Statue of Fr. Joseph Kentenich,
Founder of the Schoenstatt Movement.
Ibadan, Nigeria.
Therefore faith it is a gift, but also a task and a mission. So, as disciples of Jesus, which one is our mission regarding faith in our daily life? We can say that our mission, our everyday task consist in learning how to listen in order to understand and how to look at reality in order to perceive the ways of God.

As sons of Fr. Joseph Kentenich we want to enter in the school of faith in Divine Providence. We want to learn to perceive with the eyes and ears of our heart the presence of the living God in the midst of our life.
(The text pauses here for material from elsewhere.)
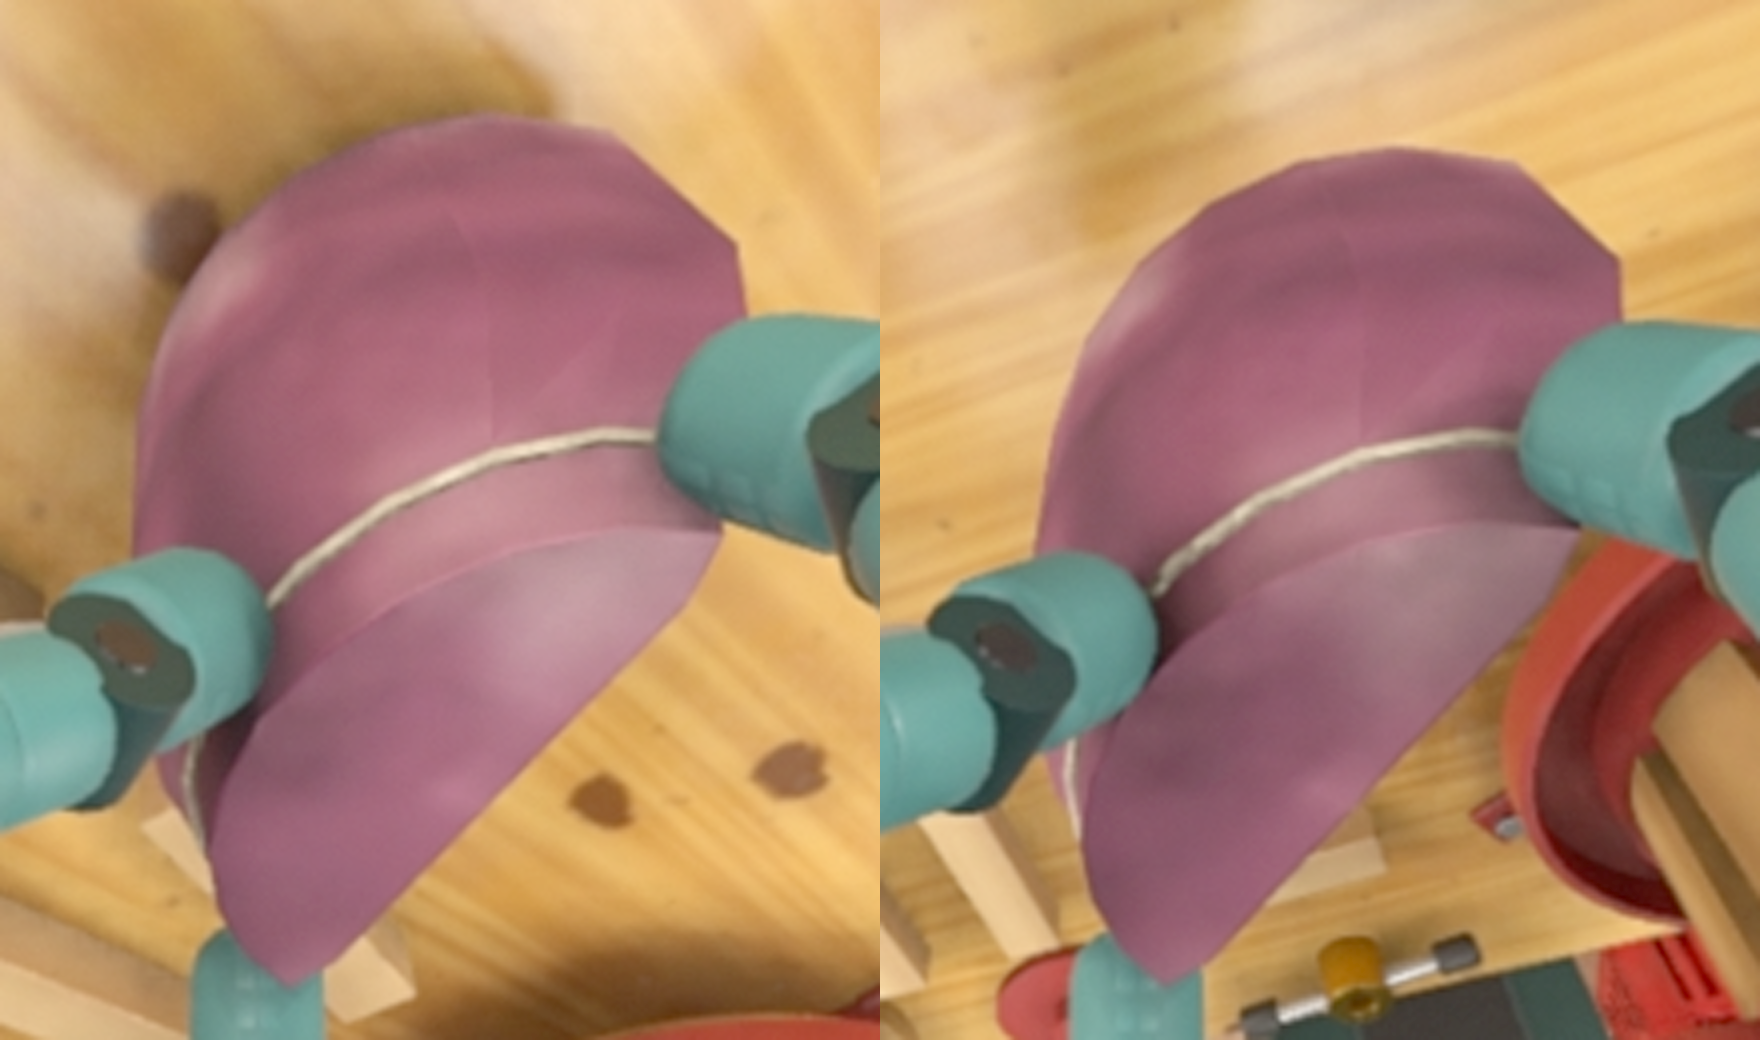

We want to develop in our selves –with the help of the Holy Spirit and the intercession of our Blessed Mother- a capacity to contemplate life, as we pray in Heavenwards: “That is how you want to work in our Shrine: strengthening our weak eyes of faith so that we might see life as God sees it and always walk by heaven´s light.”[2]

            And if we learn to see and hear in faith, and if we learn to contemplate with faith our own life, the life of our families, communities and nations, them each one of us will produce the fruit that the Lord expects of us: «some a hundredfold, some sixty, some thirty» (Mt 13:9). May the Lord and our Blessed Mother grant this fruitfulness to each one of us. Amen.



[1] POPE FRANCIS, Lumen fidei, 1.
[2] FR. JOSEPH KENTENCIH, Heavenwards, Schoenstatt Office, Vespers.